Gagarine s’inscrit dans ce mouvement. Mais les réalisateurs ont, eux, choisi les étoiles,  refuge et lieu d’évasion pour le jeune Youri. Embarqués dans la « navette’ Gagarine, les deux cinéastes ont d’abord cherché à apprivoiser doucement les habitants : « Nous voulions qu’ils s’habituent à nous, à notre présence. Nous avons organisé des réunions publiques, des projections de films pour les enfants de la cité. Ils ne devaient pas se sentir otages de quelque chose qui ne les concernait pas», assure Jérémy Trouilh, qui a d’ailleurs donné un petit rôle à l’un des jeunes visages de Gagarine. Et la cité leur a ouvert les bras. Une partie du tournage a eu lieu dans l’appartement de Danielle, 67 ans – celui du jeune Youri à l’écran – qui fait partie des « anciens’ de l’ensemble Gagarine- Truillot. Elle y a emménagé avec ses parents, à l’âge de 17 ans, alors que la barre était fraîchement sortie de terre. Adhérente au parti communiste, elle a débuté le militantisme entre les murs de la cité du 94. Alors forcément, les images d’archives qui jalonnent le court-métrage ont ouvert la boite aux souvenirs: « J’ai vécu la visite du cosmonaute, Youri Gagarine, j’étais complètement fascinée. Pour moi la cité, c’était le progrès, des appartements plus grands, plus confortables», se souvient celle pour qui les briques rouges de la cité du 94 ont toujours gardé la majesté et le message d’espoir de ces premiers moments.

Chant du cygne

Les débuts à Gagarine sont tout autres, pour Yvette, chef de projet et bénévole dans une compagnie de théâtre du quartier : « Je  suis arrivée en 1999. Je trouvais l’immeuble pas beau, sale. J’ai vécu mon arrivée, ici, comme une mise à l’index. Je n’avais pas le choix, j’avais des problèmes financiers. Mes débuts ont été très difficiles. » Et pourtant, l’atmosphère particulière des immeubles, l’ambiance « familiale» des lieux finissent par convaincre la comédienne de s’investir pleinement dans les combats quotidiens de Gagarine. La cité est alors ravagée par un taux de chômage massif, conséquence en particulier de la fermeture des imprimeries d’Ivry, qui faisaient vivre de nombreuses familles. L’aventure du court-métrage a changé pour de nombreux désenchantés leur regard sur l’esthétique de Gagarine : « Je dois dire que je trouve la barre beaucoup moins moche qu’avant !  Les réalisateurs ont réussi à mettre du rêve, de la poésie, dans des lieux qui ne s’y prêtaient pas du tout ! »

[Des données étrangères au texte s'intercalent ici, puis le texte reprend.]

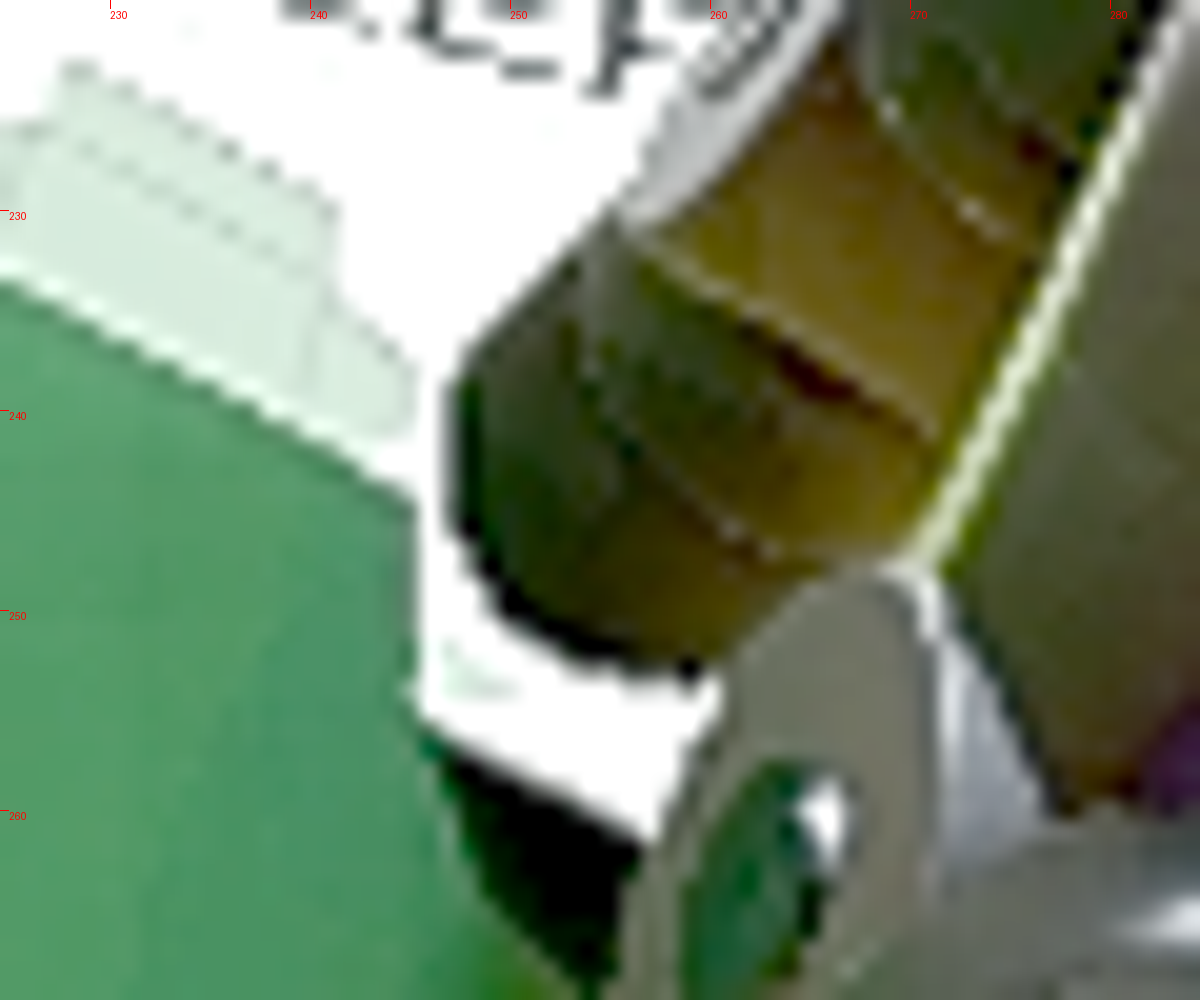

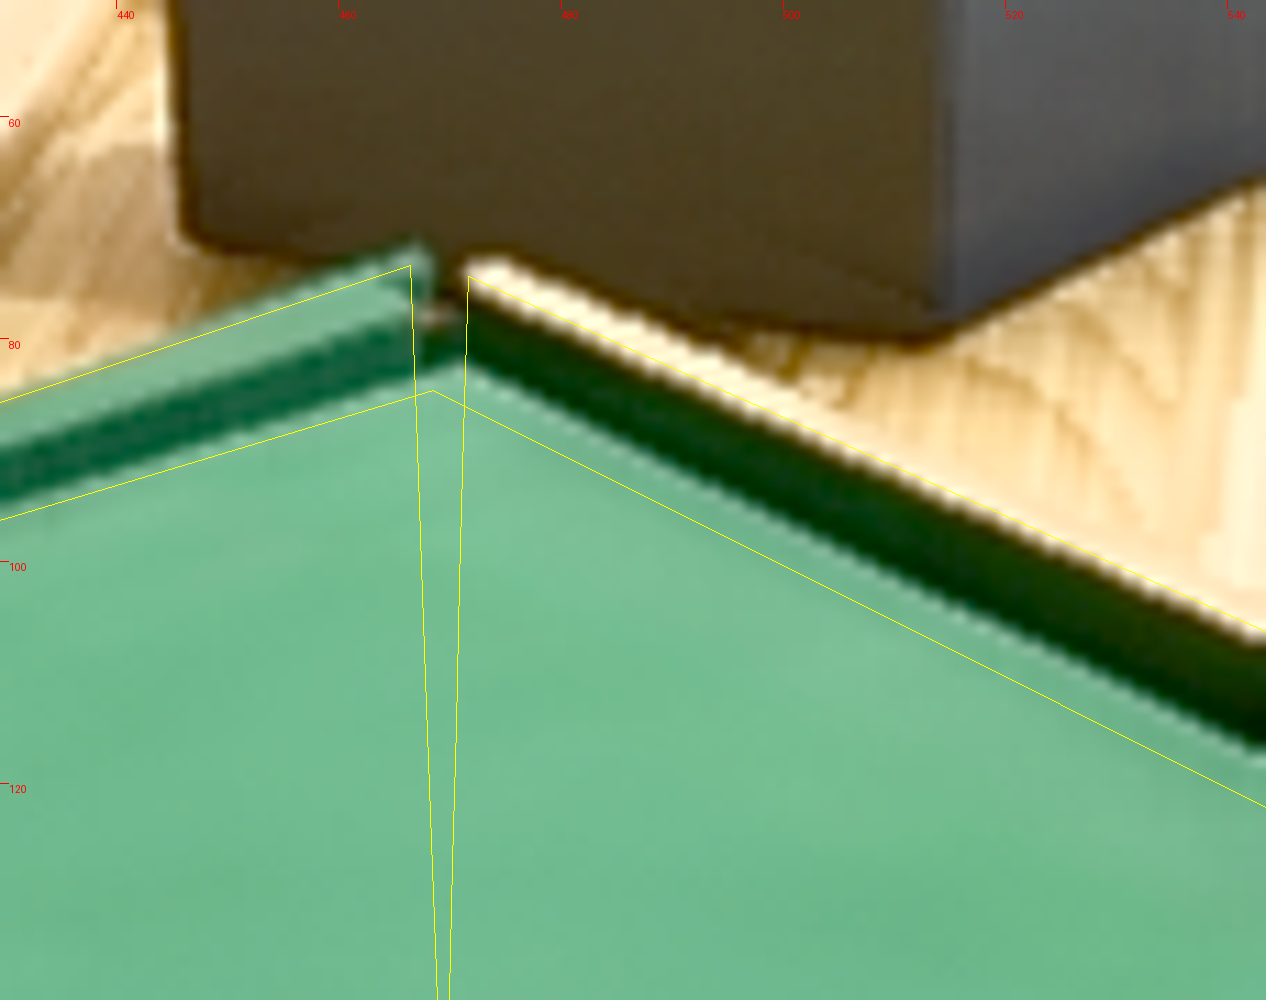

Le vaisseau du 94 avec ses 377 logements, doit être démoli, d’ici trois ans, conclusion d’un projet sans cesse repoussé depuis 10 ans. Le court-métrage évoque, avec pudeur, l’angoisse et la nostalgie de ces habitants, et la grande inconnue du relogement. Selon les derniers chiffres de l’Agence Nationale pour la Rénovation Urbaine (ANRU), 147 815 logements sont programmés pour être détruits, sur tout le territoire français. A Gagarine, aux interrogations pratiques d’un déménagement nécessaire, se mêle la tristesse d’une séparation, l’éparpillement inévitable de ‘l’esprit Gagarine’ dans de nouveaux logements, aux quatre coins d’Ivry-sur-Seine: « Le bâtiment part en lambeaux. Il n’y a pas le choix, il faut partir. Mais on est triste de se quitter. Moi personnellement, je redoute de me retrouver, perdue, anonyme parmi d’autres, dans un immeuble qui n’aura pas la  même flamme qu’ici», soupire Yvette. En attendant, Gagarine les réunit pour une dernière odyssée vers les astres.

* Le court-métrage est disponible dans son intégralité sur la plate-forme Vimeo jusqu’au 15 juillet, ainsi que les films des autres lauréats, Feuilles de printemps de Stéphane Ly-Cuong,  La nuit, tous les chats sont roses de Guillaume Renusson.